The original Gruppo Italiano Malattie Ematologiche Maligne dell'Adulto (GIMEMA) scale was an expanded WHO scale described by Rebulla et al in 1997.5 The use of various scales by investigators makes it impossible to perform cross-study comparisons and meta-analyses. For example, because one trial defined > 60 minutes6 as a grade 2 nosebleed and another used > 30 minutes,7 a patient with a 45-minute nosebleed would have clinically significant bleeding in one trial, but not the other. An asymptomatic CNS bleed could be defined as grade 1 (of 4) in the Heckman trial,8 grade 5 (of 7) in the studies using the GIMEMA scale,3,9,10 grade 3 (of 4) in the Murphy11 and Heddle6 trials, and grade 4 (of 4) in the Slichter trial.7
We identified only one bleeding scale (designed by Webert et al) that has undergone psychometric evaluation to confirm validity and reliability.12 This scale was designed to separate clinically significant from clinically insignificant bleeding by determining whether medical or surgical intervention and/or increased level of care was needed. This definition of “significant” describes the type of bleeding that prophylactic transfusions are designed to prevent: that which exposes patients to the risks associated with medications, surgical procedures, long-term morbidity, and mortality.
None of the available bleeding scales take into account the impact that bleeding has on the quality of life of patients and families. Although daily nosebleeds lasting 15-20 minutes may not require intervention, they can be upsetting or disruptive to some patients. Therefore, combining the scale developed by Webert et al12 with quality-of-life measurements may provide the most complete representation of bleeding severity.

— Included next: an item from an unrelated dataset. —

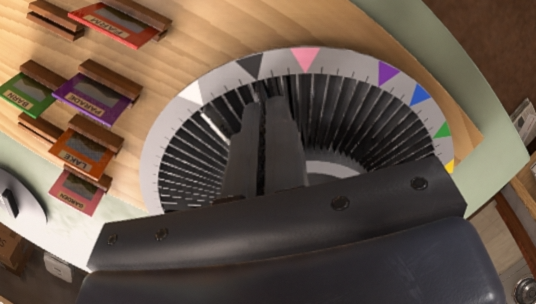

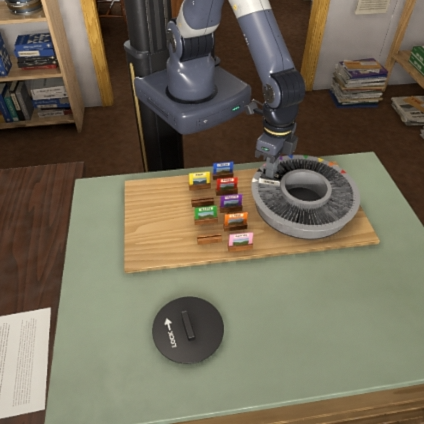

We rate the level of evidence for using the WHO scale and/or its variations in clinical research level 2C, because there are no studies comparing bleeding scores with regard to their completeness or accuracy in measuring clinically significant bleeding. There is insufficient evidence to determine which bleeding scale should be selected in the design of a clinical trial. This review highlights the difficulties created in this field of research due to the use of different scales to measure bleeding. As researchers move forward in creating clinical trials to mitigate bleeding incidence and severity, consistency in measuring bleeding across trials will improve the quality and standardization of research in this field by allowing for a common method of communicating and comparing results across studies.
Disclosures
Conflict-of-interest disclosure: R.S.B. declares no competing financial interests. S.H.O. has consulted for GSK on topics not relevant to this paper. Off-label drug use: None disclosed.